Produire et consommer en local
Un modèle durable donc. "Quand il y a une bouteille Be WtR sur la table, soit elle aura été embouteillée sur place si l’établissement est équipé sous son comptoir, d’un système que nous avons développé et qui intègre un filtre haute performance, soit elle l’a été dans un rayon de 10 ou 15 kilomètres, détaille Gautier Richard, directeur général Be WtR France. L’idée est de ne pas avoir une eau embouteillée à Nice et consommée à Bordeaux. C’est cette logique que nous dupliquons."
Des restaurants et hôtels haut de gamme déjà clients
La Côte d’Azur est ainsi un terrain de jeu idéal pour l’entreprise puisque sa clientèle est celle des restaurants et hôtels haut de gamme. Cinq établissements hôteliers du territoire sont les premiers clients, "engagés même un an avant l’ouverture de l’usine niçoise".
Les particuliers pourront aussi en bénéficier. Le système de filtration à installer chez soi est actuellement testé en Suisse.
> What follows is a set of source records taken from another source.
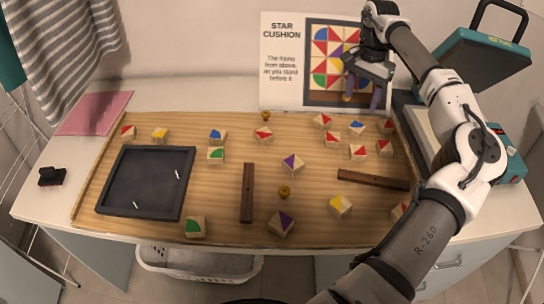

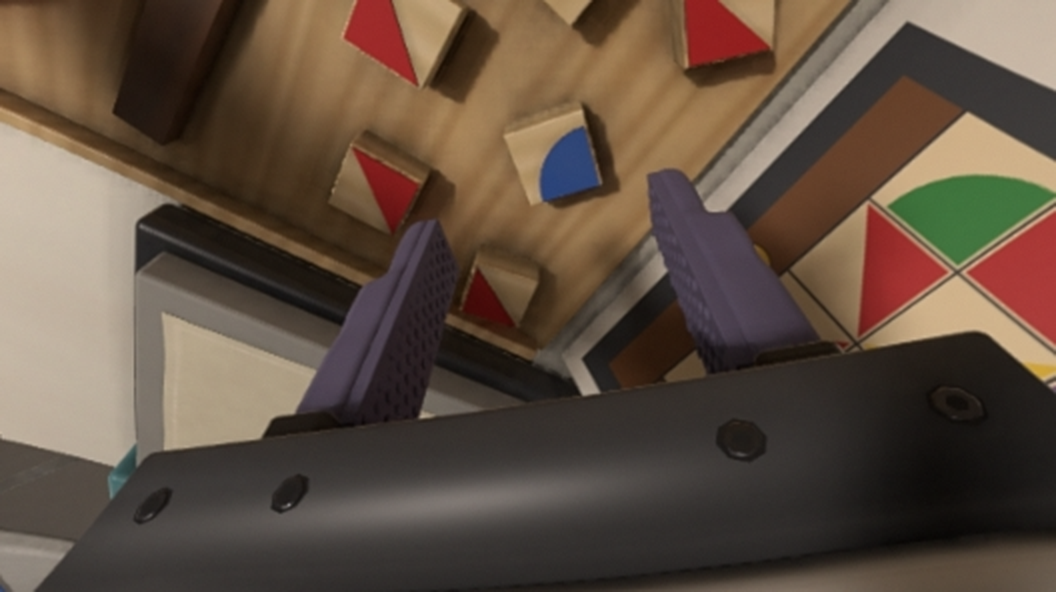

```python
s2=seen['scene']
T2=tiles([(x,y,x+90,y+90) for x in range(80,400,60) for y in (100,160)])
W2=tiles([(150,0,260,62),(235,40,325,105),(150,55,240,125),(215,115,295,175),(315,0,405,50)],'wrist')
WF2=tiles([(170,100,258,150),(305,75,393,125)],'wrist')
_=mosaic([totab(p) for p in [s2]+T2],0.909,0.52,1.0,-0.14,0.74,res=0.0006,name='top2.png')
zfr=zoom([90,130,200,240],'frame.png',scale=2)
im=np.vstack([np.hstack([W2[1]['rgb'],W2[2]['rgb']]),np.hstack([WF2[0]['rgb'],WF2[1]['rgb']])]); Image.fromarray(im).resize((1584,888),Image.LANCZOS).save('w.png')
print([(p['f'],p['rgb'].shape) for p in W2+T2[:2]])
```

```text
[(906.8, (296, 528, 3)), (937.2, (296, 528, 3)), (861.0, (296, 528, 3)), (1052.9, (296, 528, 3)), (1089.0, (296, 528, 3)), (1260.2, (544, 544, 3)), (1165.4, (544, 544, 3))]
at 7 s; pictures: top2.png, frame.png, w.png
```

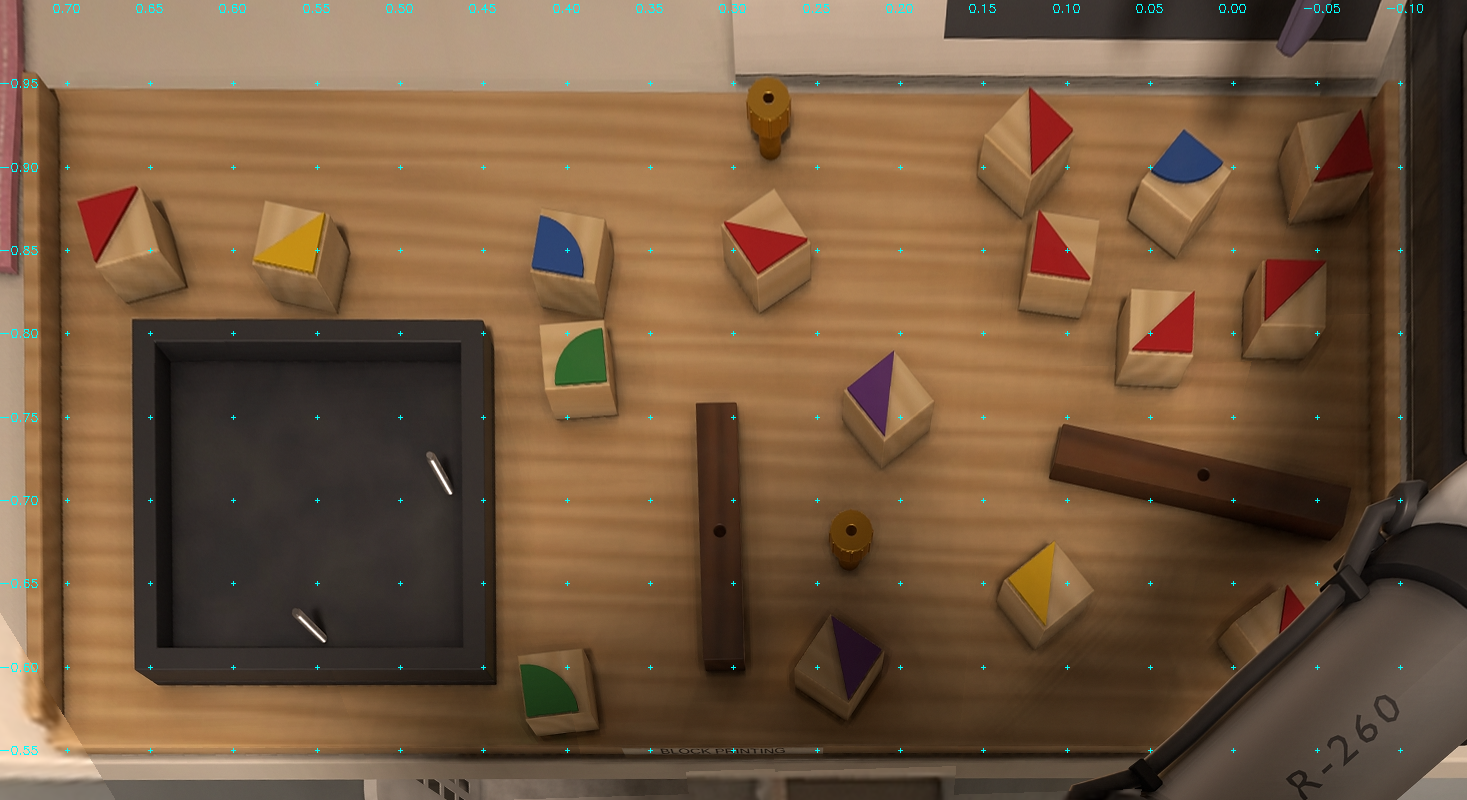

Plus d’un million de bouteilles par an dans l’usine de Nice
S’il ne communique pas son chiffre d’affaires actuel, Be WtR vise les 100 millions d’euros à 2028. Dans les semaines à venir, de nouvelles usines ouvriront à Toronto et à Marrakech, mais aucune n’est pour l’heure prévue en France. "Cela se fera en fonction de la demande", précise ses dirigeants qui réfléchissent toutefois à implanter un site à Monaco pour alimenter directement les hôtels et palaces de la Principauté.
L’usine de Nice qui fonctionne pour l’heure avec 2 salariés, devrait rapidement étoffer son effectif jusqu’à 10 personnes, suivant le rythme de production. Sa capacité maximale est de plus d’un million de bouteilles par an. Un chiffre que l’entreprise espère atteindre dès la fin 2026.